Distributed Tracing with OpenTelemetry in Go
Distributed tracing went from "nice to have" to "how are you even debugging without this" the moment you have more than three services talking to each other. I've been using the OpenTelemetry Go SDK in beta on our IBM platform services for the past few months. Here's the honest assessment.
The Vendor Lock-In Problem
Before OpenTelemetry, you picked a tracing backend — Jaeger, Zipkin, AWS X-Ray, Datadog — and used their native SDK. Your instrumentation code was coupled to that choice. Switching backends meant rewriting instrumentation across every service. At IBM scale, that's not a refactor, that's a project.
Jaeger's Go client, Zipkin's Go client, and Datadog's tracer all have different APIs. If you instrument your service against the Jaeger client directly, you've made a choice that's hard to reverse.
OpenTelemetry separates the instrumentation API from the export mechanism. You write instrumentation once against the OTel API. The exporter is configuration. Want to send to Jaeger today and switch to a different backend next year? Change the exporter, touch nothing else.

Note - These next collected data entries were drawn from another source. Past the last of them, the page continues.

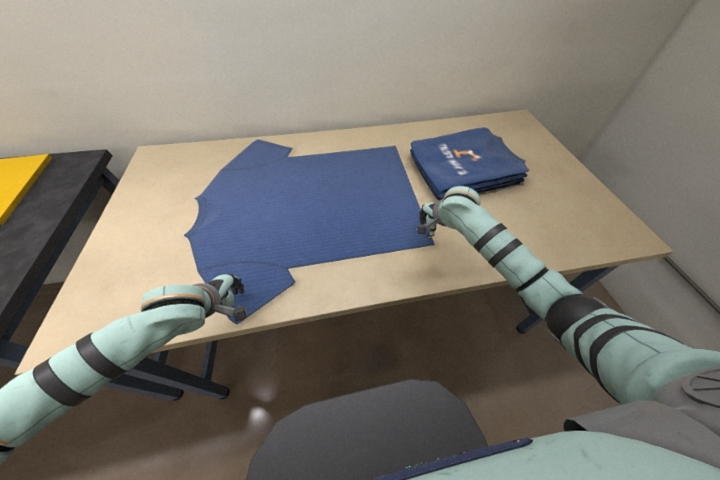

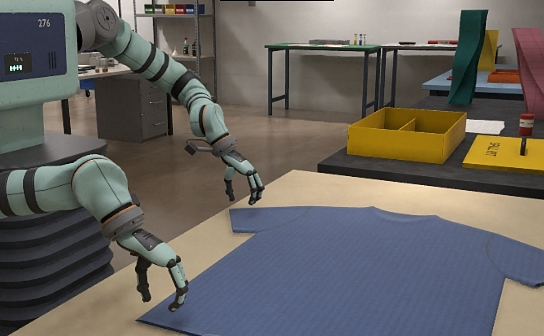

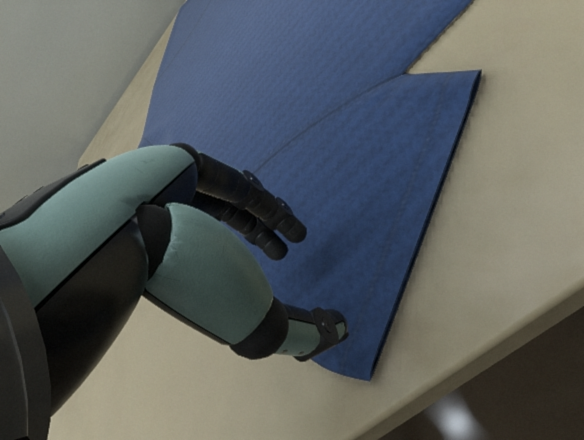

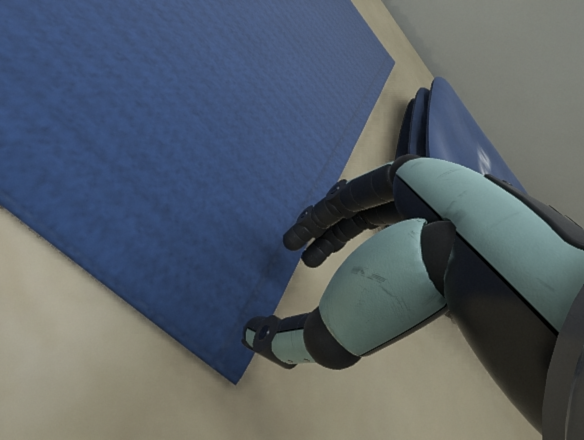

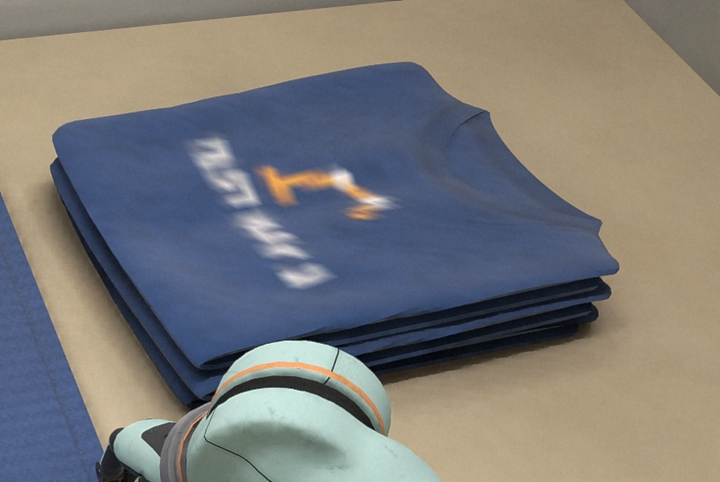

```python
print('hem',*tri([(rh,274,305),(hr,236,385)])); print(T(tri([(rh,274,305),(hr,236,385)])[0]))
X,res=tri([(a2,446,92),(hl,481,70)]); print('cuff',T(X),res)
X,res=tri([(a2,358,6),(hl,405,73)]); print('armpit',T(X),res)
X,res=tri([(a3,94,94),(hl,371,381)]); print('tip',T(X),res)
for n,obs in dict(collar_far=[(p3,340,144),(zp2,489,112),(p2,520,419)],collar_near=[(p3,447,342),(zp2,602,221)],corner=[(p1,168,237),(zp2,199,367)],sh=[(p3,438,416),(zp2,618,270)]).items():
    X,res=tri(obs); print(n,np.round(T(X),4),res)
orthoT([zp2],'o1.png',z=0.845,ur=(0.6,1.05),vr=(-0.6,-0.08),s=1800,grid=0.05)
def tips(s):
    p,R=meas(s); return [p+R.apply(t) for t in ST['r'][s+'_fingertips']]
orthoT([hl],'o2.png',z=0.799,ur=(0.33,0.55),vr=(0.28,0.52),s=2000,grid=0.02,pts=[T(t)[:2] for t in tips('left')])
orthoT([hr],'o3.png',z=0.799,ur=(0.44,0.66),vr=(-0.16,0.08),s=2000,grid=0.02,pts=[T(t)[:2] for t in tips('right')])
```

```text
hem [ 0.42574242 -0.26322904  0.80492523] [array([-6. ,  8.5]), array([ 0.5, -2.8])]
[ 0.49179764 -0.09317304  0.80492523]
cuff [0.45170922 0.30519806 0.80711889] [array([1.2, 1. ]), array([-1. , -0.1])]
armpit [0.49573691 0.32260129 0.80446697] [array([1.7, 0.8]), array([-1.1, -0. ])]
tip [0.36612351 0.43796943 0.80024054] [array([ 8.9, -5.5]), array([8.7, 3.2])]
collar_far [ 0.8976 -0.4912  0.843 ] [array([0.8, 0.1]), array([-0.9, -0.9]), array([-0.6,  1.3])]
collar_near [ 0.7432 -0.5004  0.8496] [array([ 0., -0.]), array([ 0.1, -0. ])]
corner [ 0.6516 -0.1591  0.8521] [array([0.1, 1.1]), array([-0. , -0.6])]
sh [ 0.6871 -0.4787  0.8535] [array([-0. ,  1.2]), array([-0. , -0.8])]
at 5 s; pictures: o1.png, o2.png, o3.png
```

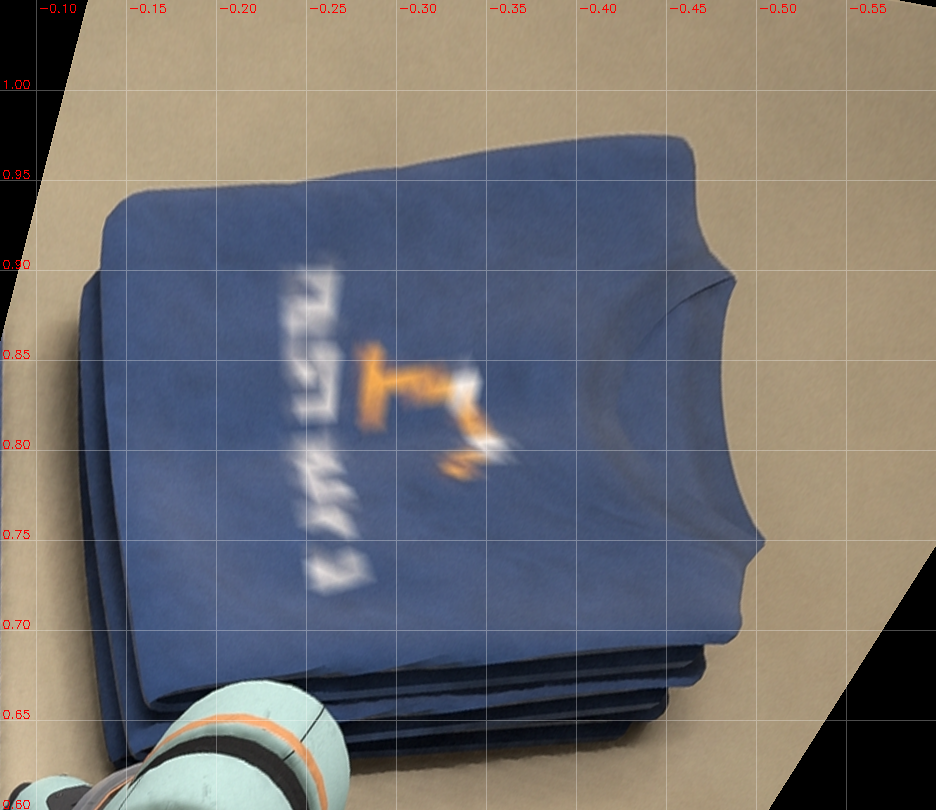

The Go SDK is still in beta as of early 2020, which means API stability is not guaranteed. I'm accepting that risk because the alternative — instrumenting against vendor clients — creates a worse long-term problem.
Core Concepts
A trace is a tree of spans representing a single logical operation across your system. When a request enters your API gateway, that's the root span. When that service calls your key service over gRPC, that's a child span. The key service calling a database — another child span.
Each span has a trace ID (same across the entire tree), a span ID (unique per span), a parent span ID, timing, status, and attributes (key/value metadata you add).
Context propagation is how trace context travels across service boundaries — typically via HTTP headers or gRPC metadata. The W3C Trace Context standard defines the traceparent header format: 00-{trace-id}-{span-id}-{flags}. OpenTelemetry uses this by default.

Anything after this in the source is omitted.